On 06/11/2014 12:45 PM, Mike Franklin wrote:
> Martin,
>
> If you are interested in this low level programming in D, you might also be interested in DIP62 (http://wiki.dlang.org/DIP62).  
>
> If you remember from my presentation, there was a glaring problem with my implementation:  using 'shared' for 'volatile' semantics.  This is fundamentally incorrect.  There is a discussion about it here (http://forum.dlang.org/post/mailman.1081.1400818840.2907.d.gnu@puremagic.com).
>
> There aren't many people in the D community doing such low-level work, so I fear that this issue will be marginalized.  I would like to see more discussion about it, and hopefully some action.  Your input would be quite valuable.
>
> Mike
>  
Didn't knew about this proposal, but it's flawed IMO, because read-modify-write
operations might get interrupted.
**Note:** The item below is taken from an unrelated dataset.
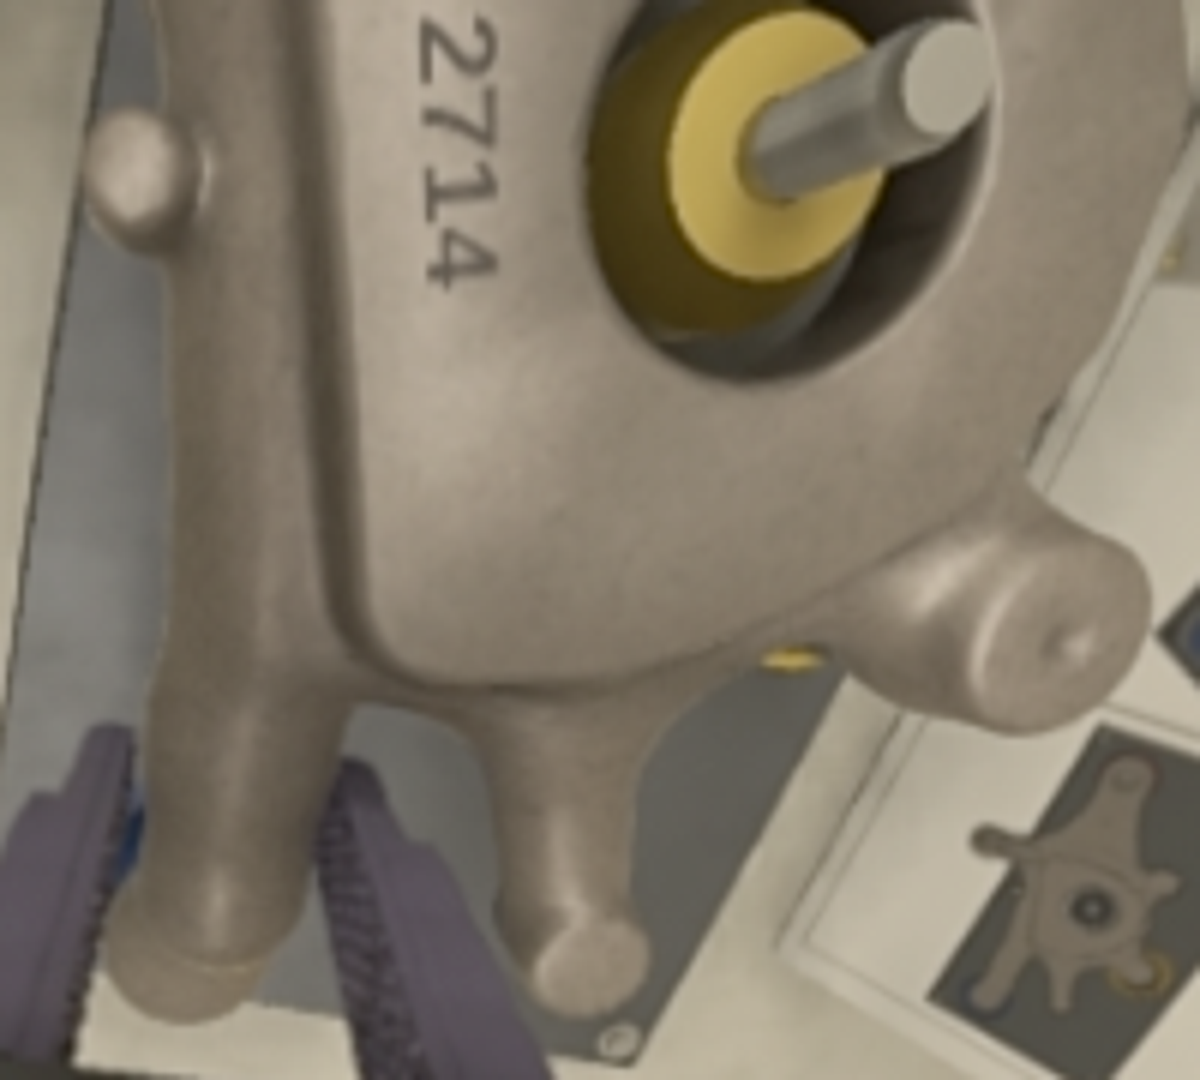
So you do need atomic updates for volatile
data that is accessed from an interrupt handler. Adding a type qualifier for
memory mapped I/O is overkill IMO.
The simple solution is to use shared+core.atomic for interrupt sensitive data
and a few functions for volatile.

void volatileSet(T)(ref shared(T) t, HeadUnshared!T val) if (T.sizeof == 4)
{ asm { naked; str r1, [r0]; bx lr; } }
HeadUnshared!T volatileGet(T)(ref shared(T) t) if (T.sizeof == 4)
{ asm { naked; ldr r0, [r0]; bx lr; } }

And because it's very difficult to ensure that certain memory-mapped I/O (which
is essentially shared global state) isn't affected by an interrupt routine,
it's safer to use core.atomic all the time. I don't think that atomic ops
(using MemoryOrder.raw) will a big performance penalty, because memory-mapped
I/O is rare.
If it is, the volatile workaround is simple enough to be implemented in a
library.